Si bien los hechos referidos son congruentes con la manera como las naciones centro europeas han ejercido su poder en sus enclaves coloniales, lo cierto es que los medios de comunicación global han impuesto una serie de narrativas que pretenden justificar acciones como el ataque al Hospital Bautista Al-Ahli el 17 de octubre. Estas dominan las matrices de información que en últimas desinforman bajo el presupuesto de una complejidad que va más allá de la comprensión del ciudadano promedio.
Entre estas narrativas tenemos:
● Es un conflicto religioso: el cual lleva miles de años (se habla incluso de tiempos bíblicos), donde judíos y árabes disputan una tierra de promisión. Esta narrativa pasa por alto hechos como que antes de la aparición del sionismo la población musulmana, judía y cristiana ortodoxa convivió pacíficamente, ya fuera bajo los califas omeyas o el imperio Turco Otomano. Por otra parte, tiene como punto de partida que no existen otros grupos religiosos en Palestina o que son una minoría insignificante. Asimismo, asume que la comunidad judía apoya de manera unánime al régimen de Tel Aviv sin tener en cuenta importantes movimientos como Neturei Karta, quienes consideran ilegitimo a Israel y sus pretensiones sobre los territorios ocupados.

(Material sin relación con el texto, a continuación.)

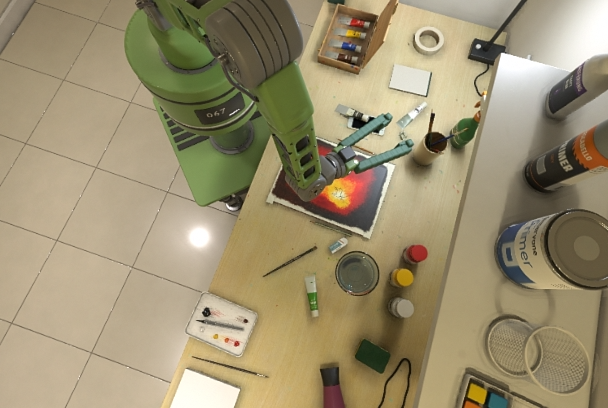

● Es un conflicto de civilizaciones: tal como lo expone Samuel Huntington en su libro- manifiesto, los árabes y el islam representan la otredad, y al no compartir los mismos valores representa un peligro para la civilización blanca, cristiana y occidental. Así lo han declarado Benjamín Netanyahu o Donald Trump en sus alocuciones donde consideran a Israel como último bastión en Medio Oriente frente al avance del islam radical. Al igual que la narrativa religiosa, desconoce el valor de la cultura islámica y su complementariedad con el proyecto civilizador de occidente, además de pasar por alto proyectos alternativos al poder hegemónico de EE. UU y la unión europea como el Sur Global y las alianzas de los que siempre han sido considerado el Tercer Mundo.

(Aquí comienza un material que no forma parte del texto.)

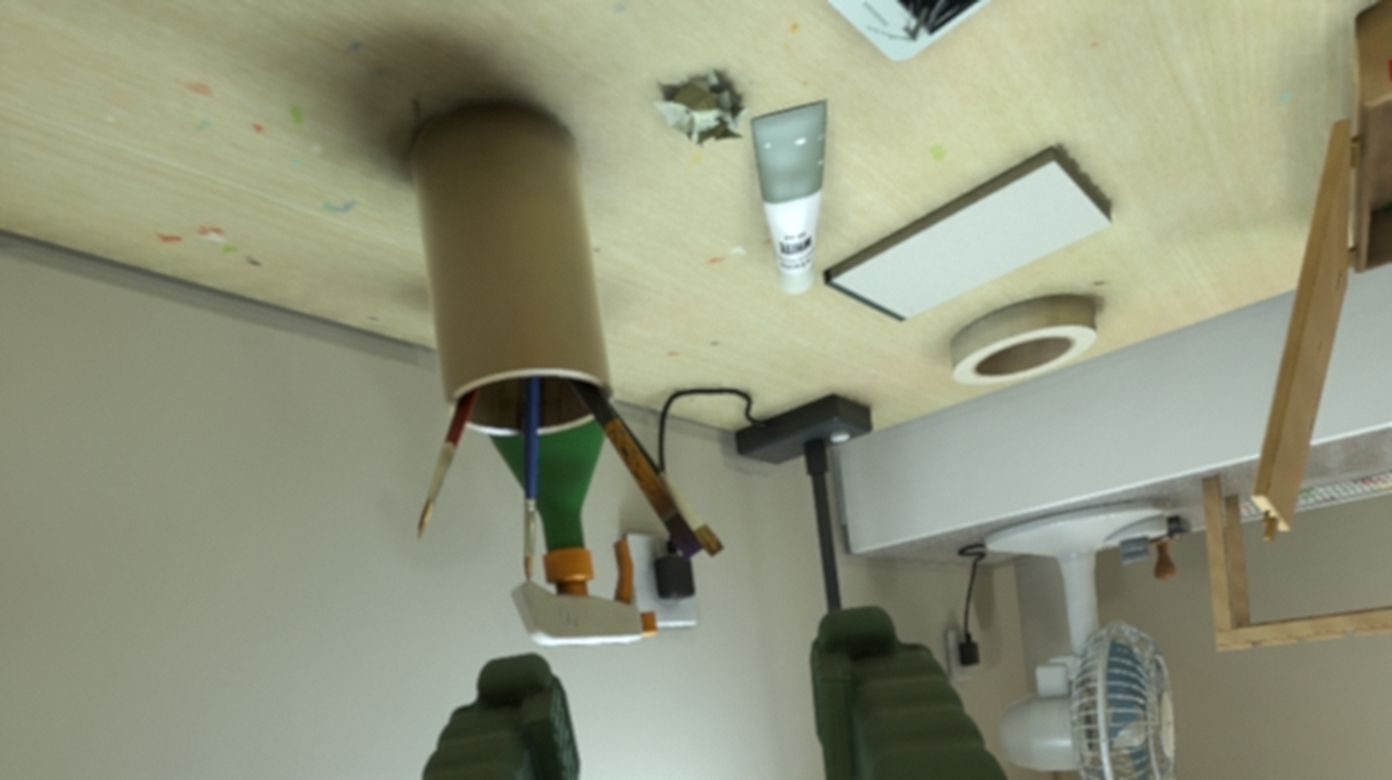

● Es un conflicto entre la democracia y el terrorismo: Narrativa construida desde el 11 de septiembre, donde se identifica cualquier movimiento alternativo, de liberación nacional o de lucha social, con el terrorismo internacional. Esto se hace patente ante las declaraciones del presidente de Colombia Gustavo Petro, que ya en el marco de la Asamblea General de las Naciones Unidas pedía una solución negociada y el reconocimiento de Palestina como territorio ocupado; las reacciones no se hicieron esperar y comienzan con el embajador israelí Gali Dagan que acusa al mandatario de apoyar el terrorismo de Hamas y ponerse en contra de la legitimidad del derecho internacional. Poco o nada se habla de la ocupación israelí, el asesinato de civiles, la destrucción de casas, el arresto de niños o las detenciones “administrativas”, donde cientos de palestinos se encuentran presos sin ningún proceso ante entes judiciales. La palabra “ocupación” se reemplaza por “soberanía”, y las acciones contra el Derecho Internacional Humanitario se ignoran de manera intencionada, siempre para favorecer a quien se impone únicamente por la fuerza.

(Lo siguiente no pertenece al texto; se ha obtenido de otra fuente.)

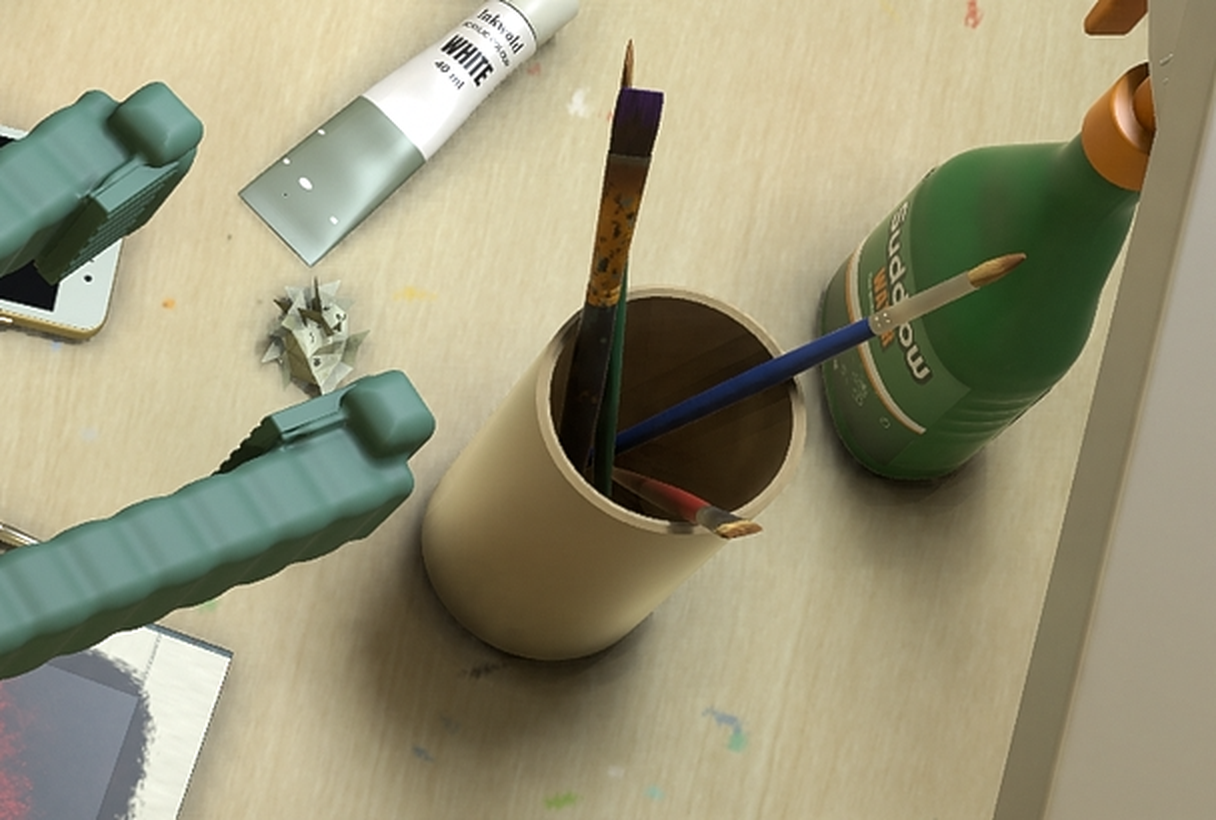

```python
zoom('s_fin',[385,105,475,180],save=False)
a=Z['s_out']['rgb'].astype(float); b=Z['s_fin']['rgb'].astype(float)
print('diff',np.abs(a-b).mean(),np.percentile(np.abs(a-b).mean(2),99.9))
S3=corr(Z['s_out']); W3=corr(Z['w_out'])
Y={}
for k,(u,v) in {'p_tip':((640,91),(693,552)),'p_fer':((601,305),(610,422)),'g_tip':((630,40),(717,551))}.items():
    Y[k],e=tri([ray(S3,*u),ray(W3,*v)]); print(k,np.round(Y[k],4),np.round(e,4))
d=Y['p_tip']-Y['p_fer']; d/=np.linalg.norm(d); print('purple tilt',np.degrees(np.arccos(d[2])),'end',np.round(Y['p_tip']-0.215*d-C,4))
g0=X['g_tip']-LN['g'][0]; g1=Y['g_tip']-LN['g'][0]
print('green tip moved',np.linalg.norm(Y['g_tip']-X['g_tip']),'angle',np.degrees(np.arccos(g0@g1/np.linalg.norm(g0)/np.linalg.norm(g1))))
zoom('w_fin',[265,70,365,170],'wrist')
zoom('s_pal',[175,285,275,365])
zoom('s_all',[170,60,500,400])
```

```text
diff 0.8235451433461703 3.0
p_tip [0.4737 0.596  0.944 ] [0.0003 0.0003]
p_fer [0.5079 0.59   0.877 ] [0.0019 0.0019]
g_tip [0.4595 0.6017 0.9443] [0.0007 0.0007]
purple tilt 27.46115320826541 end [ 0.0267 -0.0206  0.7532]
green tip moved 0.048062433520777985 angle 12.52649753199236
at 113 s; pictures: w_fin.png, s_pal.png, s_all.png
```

Y es que ciertamente en la política de apartheid y colonialismo simpe habrá como justificar la barbarie. Mientras en el bando israelí se habla de “asesinados”, los palestinos sólo son “muertos”. Cada día de se realiza de manera más eficiente la limpieza étnica. Hoy se normaliza “marcar” en un brazo a los niños (sombra de los tatuajes en Auschwitz) para reconocerles tras ser destrozados en un bombardeo. Hoy la imagen de una madre palestina aferrada al cadáver de su hijo se ha convertido en parte del paisaje mediático… hoy sufren y mueren los condenados de la tierra.